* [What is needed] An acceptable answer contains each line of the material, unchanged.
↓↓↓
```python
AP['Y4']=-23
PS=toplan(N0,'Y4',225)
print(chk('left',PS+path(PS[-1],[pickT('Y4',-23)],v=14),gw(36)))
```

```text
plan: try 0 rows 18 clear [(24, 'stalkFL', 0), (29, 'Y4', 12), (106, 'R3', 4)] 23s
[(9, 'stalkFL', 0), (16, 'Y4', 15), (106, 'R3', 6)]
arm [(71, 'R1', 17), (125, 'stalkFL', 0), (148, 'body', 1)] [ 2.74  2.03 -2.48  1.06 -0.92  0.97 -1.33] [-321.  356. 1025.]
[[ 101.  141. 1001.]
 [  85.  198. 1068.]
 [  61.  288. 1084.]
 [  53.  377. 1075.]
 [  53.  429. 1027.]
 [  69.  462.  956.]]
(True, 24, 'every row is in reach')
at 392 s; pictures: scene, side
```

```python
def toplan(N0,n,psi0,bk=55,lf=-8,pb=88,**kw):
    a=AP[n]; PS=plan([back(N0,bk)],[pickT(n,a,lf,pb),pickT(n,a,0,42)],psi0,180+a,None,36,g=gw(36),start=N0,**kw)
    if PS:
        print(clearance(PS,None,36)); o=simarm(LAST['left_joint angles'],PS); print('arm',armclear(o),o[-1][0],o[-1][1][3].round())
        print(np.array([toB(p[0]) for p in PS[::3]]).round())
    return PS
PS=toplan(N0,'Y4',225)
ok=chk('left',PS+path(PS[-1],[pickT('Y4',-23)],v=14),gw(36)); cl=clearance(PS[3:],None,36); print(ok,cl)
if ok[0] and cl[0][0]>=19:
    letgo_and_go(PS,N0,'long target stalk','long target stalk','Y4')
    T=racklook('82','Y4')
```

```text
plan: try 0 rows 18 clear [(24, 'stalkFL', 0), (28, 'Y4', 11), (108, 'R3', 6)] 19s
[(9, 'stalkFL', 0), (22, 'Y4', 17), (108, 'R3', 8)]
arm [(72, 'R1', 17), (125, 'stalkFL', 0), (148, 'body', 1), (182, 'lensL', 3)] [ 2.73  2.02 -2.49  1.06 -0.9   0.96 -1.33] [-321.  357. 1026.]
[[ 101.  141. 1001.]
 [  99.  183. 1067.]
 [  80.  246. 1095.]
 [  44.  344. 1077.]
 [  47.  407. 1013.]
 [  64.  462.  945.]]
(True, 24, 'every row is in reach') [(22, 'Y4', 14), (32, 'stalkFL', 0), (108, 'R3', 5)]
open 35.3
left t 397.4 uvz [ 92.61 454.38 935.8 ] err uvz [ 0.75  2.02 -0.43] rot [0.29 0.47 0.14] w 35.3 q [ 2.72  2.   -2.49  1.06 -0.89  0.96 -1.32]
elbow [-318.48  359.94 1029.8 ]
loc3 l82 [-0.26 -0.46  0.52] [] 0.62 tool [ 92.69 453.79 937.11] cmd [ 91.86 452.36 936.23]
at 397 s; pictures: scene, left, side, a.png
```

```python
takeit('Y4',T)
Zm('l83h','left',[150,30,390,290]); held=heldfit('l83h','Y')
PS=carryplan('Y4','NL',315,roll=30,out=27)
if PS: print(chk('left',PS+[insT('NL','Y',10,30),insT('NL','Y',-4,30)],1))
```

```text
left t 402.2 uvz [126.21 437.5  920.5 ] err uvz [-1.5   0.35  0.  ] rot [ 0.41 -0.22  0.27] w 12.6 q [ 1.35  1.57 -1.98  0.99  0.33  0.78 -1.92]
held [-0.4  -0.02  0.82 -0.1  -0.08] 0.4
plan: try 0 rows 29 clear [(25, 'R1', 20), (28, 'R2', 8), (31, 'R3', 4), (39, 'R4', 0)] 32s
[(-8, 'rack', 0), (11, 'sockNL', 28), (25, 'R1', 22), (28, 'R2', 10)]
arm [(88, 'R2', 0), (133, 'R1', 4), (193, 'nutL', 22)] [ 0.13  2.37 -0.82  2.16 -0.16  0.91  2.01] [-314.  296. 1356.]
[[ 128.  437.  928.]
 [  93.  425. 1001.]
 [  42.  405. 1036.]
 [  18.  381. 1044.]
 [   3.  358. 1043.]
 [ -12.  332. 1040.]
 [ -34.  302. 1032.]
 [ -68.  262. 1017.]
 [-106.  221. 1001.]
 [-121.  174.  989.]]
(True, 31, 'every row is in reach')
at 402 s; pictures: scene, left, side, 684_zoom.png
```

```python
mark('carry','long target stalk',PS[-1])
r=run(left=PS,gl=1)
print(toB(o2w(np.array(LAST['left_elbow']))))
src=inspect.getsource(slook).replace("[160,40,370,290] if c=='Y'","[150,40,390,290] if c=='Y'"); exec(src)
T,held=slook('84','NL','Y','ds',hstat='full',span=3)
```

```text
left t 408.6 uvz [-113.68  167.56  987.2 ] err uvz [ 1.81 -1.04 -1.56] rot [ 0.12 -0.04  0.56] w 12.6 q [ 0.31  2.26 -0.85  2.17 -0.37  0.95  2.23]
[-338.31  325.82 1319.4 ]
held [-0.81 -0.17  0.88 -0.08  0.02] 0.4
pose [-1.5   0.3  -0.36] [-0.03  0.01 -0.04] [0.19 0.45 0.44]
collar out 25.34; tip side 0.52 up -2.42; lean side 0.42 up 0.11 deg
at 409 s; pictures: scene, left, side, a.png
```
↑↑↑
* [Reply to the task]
```python
AP['Y4']=-23
PS=toplan(N0,'Y4',225)
print(chk('left',PS+path(PS[-1],[pickT('Y4',-23)],v=14),gw(36)))
```

```text
plan: try 0 rows 18 clear [(24, 'stalkFL', 0), (29, 'Y4', 12), (106, 'R3', 4)] 23s
[(9, 'stalkFL', 0), (16, 'Y4', 15), (106, 'R3', 6)]
arm [(71, 'R1', 17), (125, 'stalkFL', 0), (148, 'body', 1)] [ 2.74  2.03 -2.48  1.06 -0.92  0.97 -1.33] [-321.  356. 1025.]
[[ 101.  141. 1001.]
 [  85.  198. 1068.]
 [  61.  288. 1084.]
 [  53.  377. 1075.]
 [  53.  429. 1027.]
 [  69.  462.  956.]]
(True, 24, 'every row is in reach')
at 392 s; pictures: scene, side
```

```python
def toplan(N0,n,psi0,bk=55,lf=-8,pb=88,**kw):
    a=AP[n]; PS=plan([back(N0,bk)],[pickT(n,a,lf,pb),pickT(n,a,0,42)],psi0,180+a,None,36,g=gw(36),start=N0,**kw)
    if PS:
        print(clearance(PS,None,36)); o=simarm(LAST['left_joint angles'],PS); print('arm',armclear(o),o[-1][0],o[-1][1][3].round())
        print(np.array([toB(p[0]) for p in PS[::3]]).round())
    return PS
PS=toplan(N0,'Y4',225)
ok=chk('left',PS+path(PS[-1],[pickT('Y4',-23)],v=14),gw(36)); cl=clearance(PS[3:],None,36); print(ok,cl)
if ok[0] and cl[0][0]>=19:
    letgo_and_go(PS,N0,'long target stalk','long target stalk','Y4')
    T=racklook('82','Y4')
```

```text
plan: try 0 rows 18 clear [(24, 'stalkFL', 0), (28, 'Y4', 11), (108, 'R3', 6)] 19s
[(9, 'stalkFL', 0), (22, 'Y4', 17), (108, 'R3', 8)]
arm [(72, 'R1', 17), (125, 'stalkFL', 0), (148, 'body', 1), (182, 'lensL', 3)] [ 2.73  2.02 -2.49  1.06 -0.9   0.96 -1.33] [-321.  357. 1026.]
[[ 101.  141. 1001.]
 [  99.  183. 1067.]
 [  80.  246. 1095.]
 [  44.  344. 1077.]
 [  47.  407. 1013.]
 [  64.  462.  945.]]
(True, 24, 'every row is in reach') [(22, 'Y4', 14), (32, 'stalkFL', 0), (108, 'R3', 5)]
open 35.3
left t 397.4 uvz [ 92.61 454.38 935.8 ] err uvz [ 0.75  2.02 -0.43] rot [0.29 0.47 0.14] w 35.3 q [ 2.72  2.   -2.49  1.06 -0.89  0.96 -1.32]
elbow [-318.48  359.94 1029.8 ]
loc3 l82 [-0.26 -0.46  0.52] [] 0.62 tool [ 92.69 453.79 937.11] cmd [ 91.86 452.36 936.23]
at 397 s; pictures: scene, left, side, a.png
```

```python
takeit('Y4',T)
Zm('l83h','left',[150,30,390,290]); held=heldfit('l83h','Y')
PS=carryplan('Y4','NL',315,roll=30,out=27)
if PS: print(chk('left',PS+[insT('NL','Y',10,30),insT('NL','Y',-4,30)],1))
```

```text
left t 402.2 uvz [126.21 437.5  920.5 ] err uvz [-1.5   0.35  0.  ] rot [ 0.41 -0.22  0.27] w 12.6 q [ 1.35  1.57 -1.98  0.99  0.33  0.78 -1.92]
held [-0.4  -0.02  0.82 -0.1  -0.08] 0.4
plan: try 0 rows 29 clear [(25, 'R1', 20), (28, 'R2', 8), (31, 'R3', 4), (39, 'R4', 0)] 32s
[(-8, 'rack', 0), (11, 'sockNL', 28), (25, 'R1', 22), (28, 'R2', 10)]
arm [(88, 'R2', 0), (133, 'R1', 4), (193, 'nutL', 22)] [ 0.13  2.37 -0.82  2.16 -0.16  0.91  2.01] [-314.  296. 1356.]
[[ 128.  437.  928.]
 [  93.  425. 1001.]
 [  42.  405. 1036.]
 [  18.  381. 1044.]
 [   3.  358. 1043.]
 [ -12.  332. 1040.]
 [ -34.  302. 1032.]
 [ -68.  262. 1017.]
 [-106.  221. 1001.]
 [-121.  174.  989.]]
(True, 31, 'every row is in reach')
at 402 s; pictures: scene, left, side, 684_zoom.png
```

```python
mark('carry','long target stalk',PS[-1])
r=run(left=PS,gl=1)
print(toB(o2w(np.array(LAST['left_elbow']))))
src=inspect.getsource(slook).replace("[160,40,370,290] if c=='Y'","[150,40,390,290] if c=='Y'"); exec(src)
T,held=slook('84','NL','Y','ds',hstat='full',span=3)
```

```text
left t 408.6 uvz [-113.68  167.56  987.2 ] err uvz [ 1.81 -1.04 -1.56] rot [ 0.12 -0.04  0.56] w 12.6 q [ 0.31  2.26 -0.85  2.17 -0.37  0.95  2.23]
[-338.31  325.82 1319.4 ]
held [-0.81 -0.17  0.88 -0.08  0.02] 0.4
pose [-1.5   0.3  -0.36] [-0.03  0.01 -0.04] [0.19 0.45 0.44]
collar out 25.34; tip side 0.52 up -2.42; lean side 0.42 up 0.11 deg
at 409 s; pictures: scene, left, side, a.png
```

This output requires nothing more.